Assertion: Pregnant women may show some presence of glucose in their postprandial urine although they have no diabetes.

Reason: In pregnant women, the glomerular filtration rate is slightly increased. As a result the
tubular load of glucose exceeds the tubular maximum for glucose reabsorption.

Answer: 1. If both Assertion and Reason are true and the Reason is the correct explanation of the Assertion.

Question 2.

Assertion: The atrial natriuretic factor is released by a wall of atria.

Reason: It inhibits the release of renin from the juxtaglomerular apparatus.

Answer: 2. If both Assertion and Reason are true, but the Reason is not the correct explanation of the Assertion.

Question 3.

Assertion: The inner wall of Bowman’s capsule is lined with specialized cells “podocytes” having a number of projections.

Reason: These projections increase the surface area for absorptions.

Answer: 3. If Assertion is true, but Reason is false.

Question 4.

Assertion: Kidneys are retroperitoneal in position.

Reason: Kidneys are covered with peritoneum only on the ventral surface.

Answer: 1. If both Assertion and Reason are true and the Reason is the correct explanation of the Assertion.

Question 5.

Assertion: Uric acid is produced by the metabolism of purine and pyrimidine.

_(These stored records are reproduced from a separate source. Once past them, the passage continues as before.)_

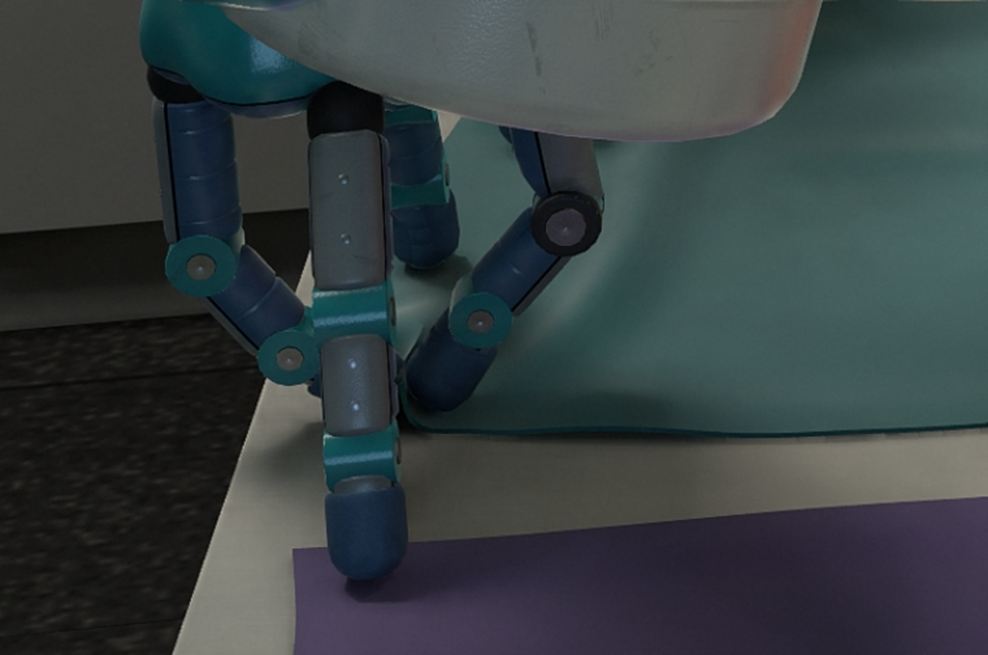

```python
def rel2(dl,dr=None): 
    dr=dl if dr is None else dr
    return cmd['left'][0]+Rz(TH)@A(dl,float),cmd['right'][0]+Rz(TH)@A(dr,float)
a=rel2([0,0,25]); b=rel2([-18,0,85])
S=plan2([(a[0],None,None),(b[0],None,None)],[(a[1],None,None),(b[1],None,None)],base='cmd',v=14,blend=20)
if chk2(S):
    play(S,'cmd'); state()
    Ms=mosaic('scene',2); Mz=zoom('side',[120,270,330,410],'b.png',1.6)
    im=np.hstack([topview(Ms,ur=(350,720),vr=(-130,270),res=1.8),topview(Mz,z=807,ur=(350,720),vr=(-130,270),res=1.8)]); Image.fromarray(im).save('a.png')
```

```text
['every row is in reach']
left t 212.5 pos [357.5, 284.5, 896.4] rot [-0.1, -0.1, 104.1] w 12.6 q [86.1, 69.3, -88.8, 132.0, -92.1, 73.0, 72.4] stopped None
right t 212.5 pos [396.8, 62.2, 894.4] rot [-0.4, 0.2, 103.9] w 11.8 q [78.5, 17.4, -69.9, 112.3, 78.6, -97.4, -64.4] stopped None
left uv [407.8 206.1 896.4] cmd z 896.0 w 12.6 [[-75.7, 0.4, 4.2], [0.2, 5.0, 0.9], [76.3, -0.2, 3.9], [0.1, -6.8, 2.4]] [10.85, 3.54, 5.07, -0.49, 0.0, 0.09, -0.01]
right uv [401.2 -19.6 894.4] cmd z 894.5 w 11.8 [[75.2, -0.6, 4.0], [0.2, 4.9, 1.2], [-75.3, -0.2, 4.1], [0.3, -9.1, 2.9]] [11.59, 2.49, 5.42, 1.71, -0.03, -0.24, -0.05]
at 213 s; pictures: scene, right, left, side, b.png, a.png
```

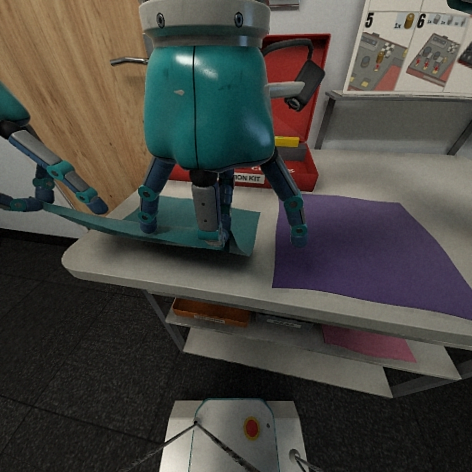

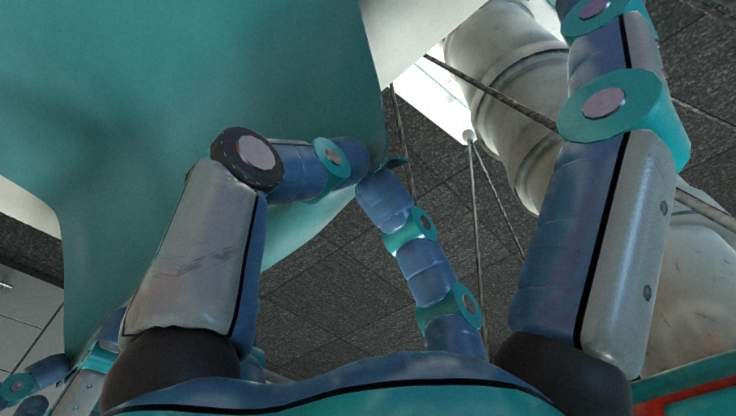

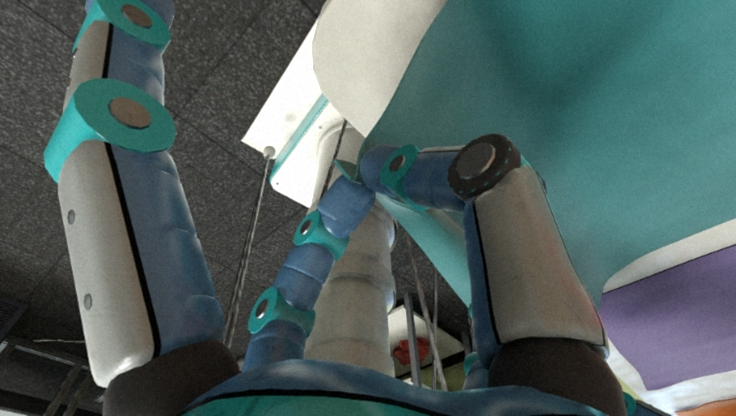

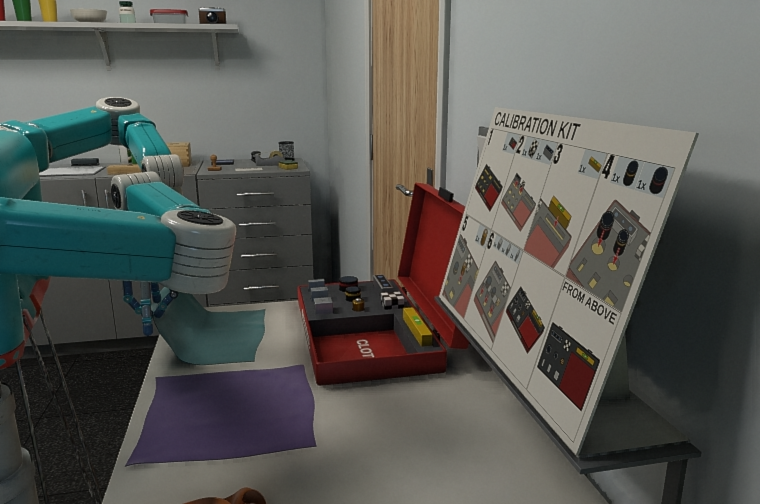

Reason: Uric acid has high toxicity and is soluble in water.

Answer: 4. If both Assertion and Reason are false.

Question 6.

Assertion: Kidneys of the vertebrates are retroperitoneal and extra-coelomic.

Reason: The structural and functional units of the kidneys are nephrons.

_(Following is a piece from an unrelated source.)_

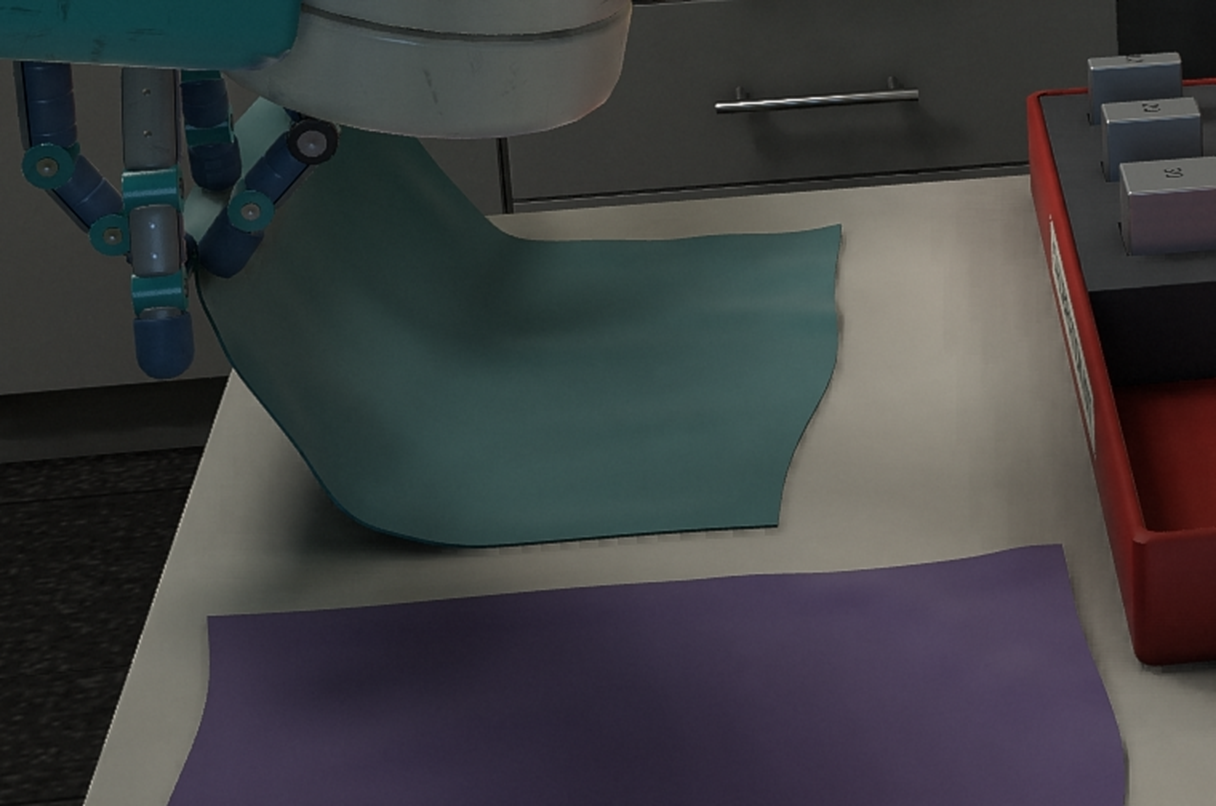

Answer: 2. If both Assertion and Reason are true, but the Reason is not the correct explanation of the Assertion.

Question 7.

Assertion: The glomerular filtrate resembles the protein-free plasma in composition and osmotic pressure.

Reason: The glomerular capillary wall and inner membrane of Bowman’s capsule are impermeable to large molecules.

Answer: 1. If both Assertion and Reason are true and the Reason is the correct explanation of the Assertion.

Question 8.

Assertion: During micturition, urine is prevented from flowing back into the ureters.

Reason: Urethral sphincters relax during micturition.

Answer: 2. If both Assertion and Reason are true, but the Reason is not the correct explanation of the Assertion.

Question 9.

Assertion: Kidneys maintain the osmotic concentration of the blood.

Reason: Kidneys eliminate either hypotonic or hypertonic urine according to the body’s needs.

Answer: 1. If both Assertion and Reason are true and the Reason is the correct explanation of the Assertion.

Question 10.

Assertion: ADH reduces chloride loss in urine.

Reason: ADH decreases water absorption.

Answer: 4. If both Assertion and Reason are false.